Ferdowsi’s epic poem Shahnameh (“The Book of Kings”) is part myth, part history—it begins with the legend of the birth of the Persian nation and its tumultuous history. It contains magical birds, and superhuman heroes, and centuries-long battles.  Written over 1,000 years ago, it was meant to protect Persian collective memory amdist a turbulent sea cultural storms. Originally written in couplets, the new translation and adaptation by Ahmad Sadri retells the mythological tales in prose format. The spectacular illustrations in this edition were created from elements culled from thousands of illuminated manuscripts, lithographs, and miniatures dating from the thirteenth through nineteenth centuries, each panel becomes a new work of art, an exquisite collage of traditional forms.

After the enormous success of the Lord of the Rings and Game of Thrones, as well as blockbusters such as 300 and Clash of the Titans, the time might be right for Persian mythology to find an audience in the west.

Iran's national epic, the Shahnameh, involves many of the same themes and motifs as popular works of fantasy: heroic quests, magical beasts, devilish monsters, passionate romances, fierce intrigues over power, and monumental conflicts fought across immense spans of time.

Written more than 1,000 years ago by Abolqasem Ferdowsi (940–ca. 1019), the Shahnameh recounts a long, legendary history of the Iranian people from the beginning of civilisation until the historical Arab conquest of the region in the seventh century.

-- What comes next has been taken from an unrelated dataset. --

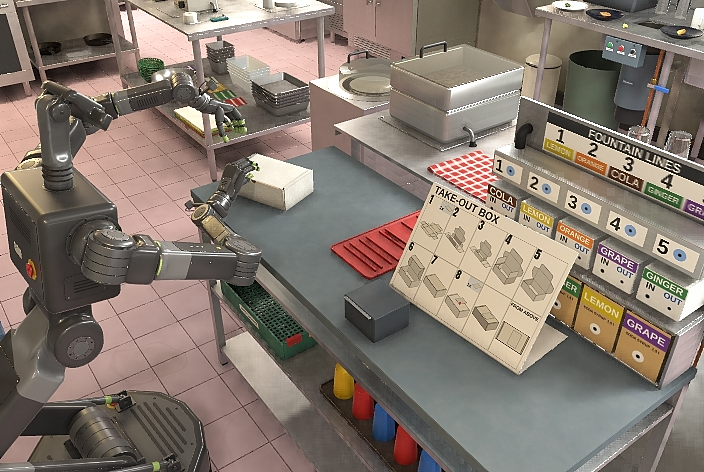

The heart of the narrative concerns the adventures of Iran's most celebrated mythological hero, Rostam.

Over the centuries, tales from the Shahnameh have been depicted in a variety of styles around the Middle East and central and sub-continental Asia. Versions illustrated by Persian, Mughal, and Ottoman artists can be found in museums from Istanbul to Los Angeles. For all of its many adaptations, however, it has remained largely unknown in the west except in scholarly circles and among Iranians.

But New York–based artist Hamid Rahmanian's recent illustrated rendition with translator Ahmad Sadri of, Shahnameh: The Epic of the Persian Kings could change that. His images draw on thousands of carefully orchestrated elements from paintings, lithographs, and manuscript miniatures from Iran, Mughal India, and the Ottoman Empire between the 15th and 19th centuries, and convey scenes such as dreams and nightmares rarely if ever depicted in previous versions.

Rahmanian describes his process as akin to that of a movie editor splicing frames for a montage or a DJ blending tracks for a mash-up. Taking the visual elements out of their original context to produce new pictures also adds a new layer to their meaning. The images not only convey the Shahnameh's stories, they also bring traditions of literary illustration from distant places and times into intimate dialogue. The unique result is a fresh visual narration that makes the ancient text feel as if it is flows seamlessly, like a finely edited film.”

About the Author

A little over a thousand years ago the Persian poet Ferdowsi of Tous collected and put into heroic verse the millennium-old mythological and epic traditions of Iran.  It took him thirty years to write the sixty thousand verses that comprise the Shahnameh or “The Book of Kings”.  This monumental work begins with legends of the birth of the Persian nationhood and ends with the Arab invasion of Persia.  Written in the aftermath of that national trauma, Shahnameh was meant to harbour the Persian collective memory, language, and culture in a turbulent sea of many historical storms.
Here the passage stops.